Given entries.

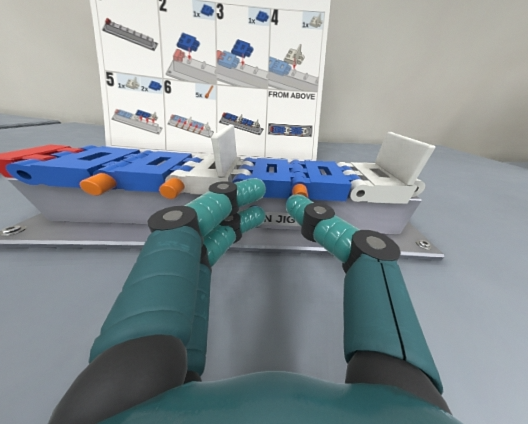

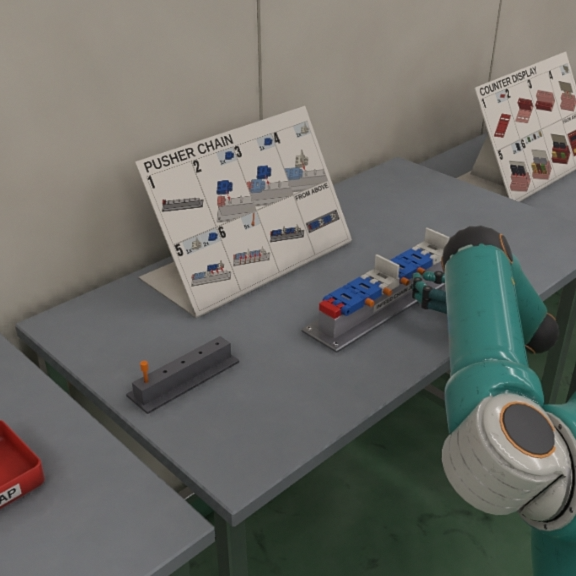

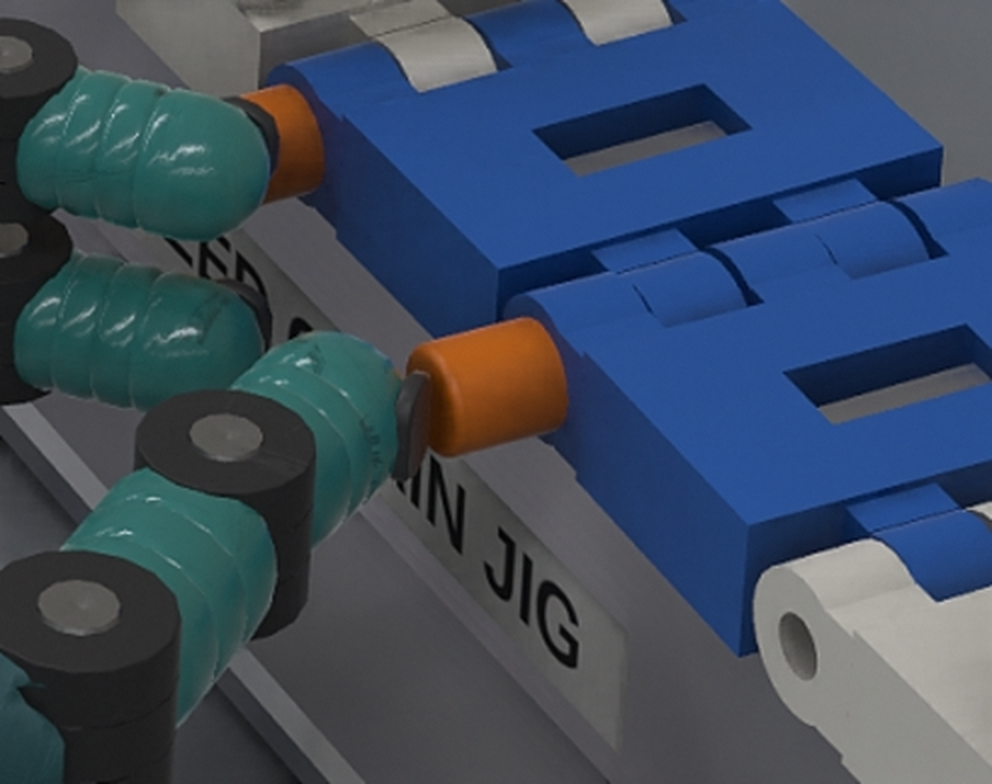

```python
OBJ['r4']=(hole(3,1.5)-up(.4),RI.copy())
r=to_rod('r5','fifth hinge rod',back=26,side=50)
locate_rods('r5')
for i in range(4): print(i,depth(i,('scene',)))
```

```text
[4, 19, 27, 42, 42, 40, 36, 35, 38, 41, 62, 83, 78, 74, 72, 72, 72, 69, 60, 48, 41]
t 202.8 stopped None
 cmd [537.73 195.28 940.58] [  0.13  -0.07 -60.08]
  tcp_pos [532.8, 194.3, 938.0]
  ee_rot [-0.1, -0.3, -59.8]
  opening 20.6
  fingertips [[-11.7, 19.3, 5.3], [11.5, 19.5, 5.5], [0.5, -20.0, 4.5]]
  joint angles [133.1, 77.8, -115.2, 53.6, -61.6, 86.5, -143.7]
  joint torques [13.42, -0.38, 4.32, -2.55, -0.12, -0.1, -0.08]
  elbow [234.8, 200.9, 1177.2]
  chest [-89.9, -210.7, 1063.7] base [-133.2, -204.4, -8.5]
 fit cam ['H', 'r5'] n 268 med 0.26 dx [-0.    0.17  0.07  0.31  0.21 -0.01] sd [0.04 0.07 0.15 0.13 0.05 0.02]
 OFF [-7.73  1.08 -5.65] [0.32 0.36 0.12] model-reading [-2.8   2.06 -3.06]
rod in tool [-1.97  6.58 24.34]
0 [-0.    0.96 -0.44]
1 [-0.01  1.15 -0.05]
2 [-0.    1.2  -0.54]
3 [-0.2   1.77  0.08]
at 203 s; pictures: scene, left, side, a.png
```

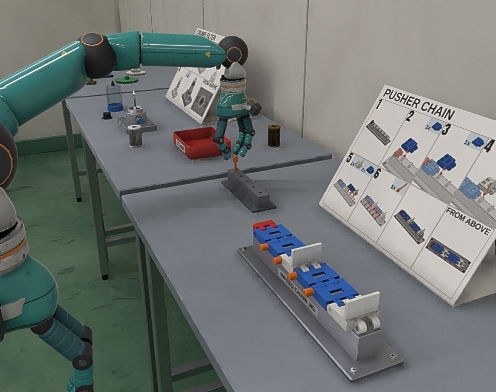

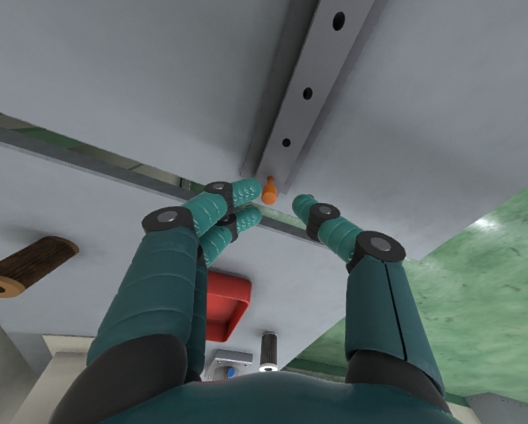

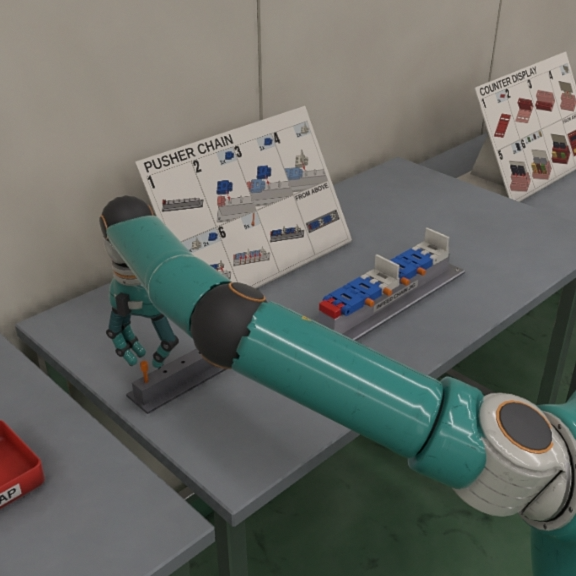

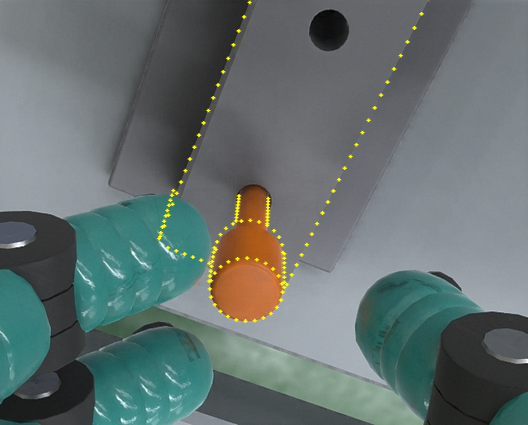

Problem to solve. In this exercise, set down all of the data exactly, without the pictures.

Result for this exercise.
```python
OBJ['r4']=(hole(3,1.5)-up(.4),RI.copy())
r=to_rod('r5','fifth hinge rod',back=26,side=50)
locate_rods('r5')
for i in range(4): print(i,depth(i,('scene',)))
```

```text
[4, 19, 27, 42, 42, 40, 36, 35, 38, 41, 62, 83, 78, 74, 72, 72, 72, 69, 60, 48, 41]
t 202.8 stopped None
 cmd [537.73 195.28 940.58] [  0.13  -0.07 -60.08]
  tcp_pos [532.8, 194.3, 938.0]
  ee_rot [-0.1, -0.3, -59.8]
  opening 20.6
  fingertips [[-11.7, 19.3, 5.3], [11.5, 19.5, 5.5], [0.5, -20.0, 4.5]]
  joint angles [133.1, 77.8, -115.2, 53.6, -61.6, 86.5, -143.7]
  joint torques [13.42, -0.38, 4.32, -2.55, -0.12, -0.1, -0.08]
  elbow [234.8, 200.9, 1177.2]
  chest [-89.9, -210.7, 1063.7] base [-133.2, -204.4, -8.5]
 fit cam ['H', 'r5'] n 268 med 0.26 dx [-0.    0.17  0.07  0.31  0.21 -0.01] sd [0.04 0.07 0.15 0.13 0.05 0.02]
 OFF [-7.73  1.08 -5.65] [0.32 0.36 0.12] model-reading [-2.8   2.06 -3.06]
rod in tool [-1.97  6.58 24.34]
0 [-0.    0.96 -0.44]
1 [-0.01  1.15 -0.05]
2 [-0.    1.2  -0.54]
3 [-0.2   1.77  0.08]
at 203 s; pictures: scene, left, side, a.png
```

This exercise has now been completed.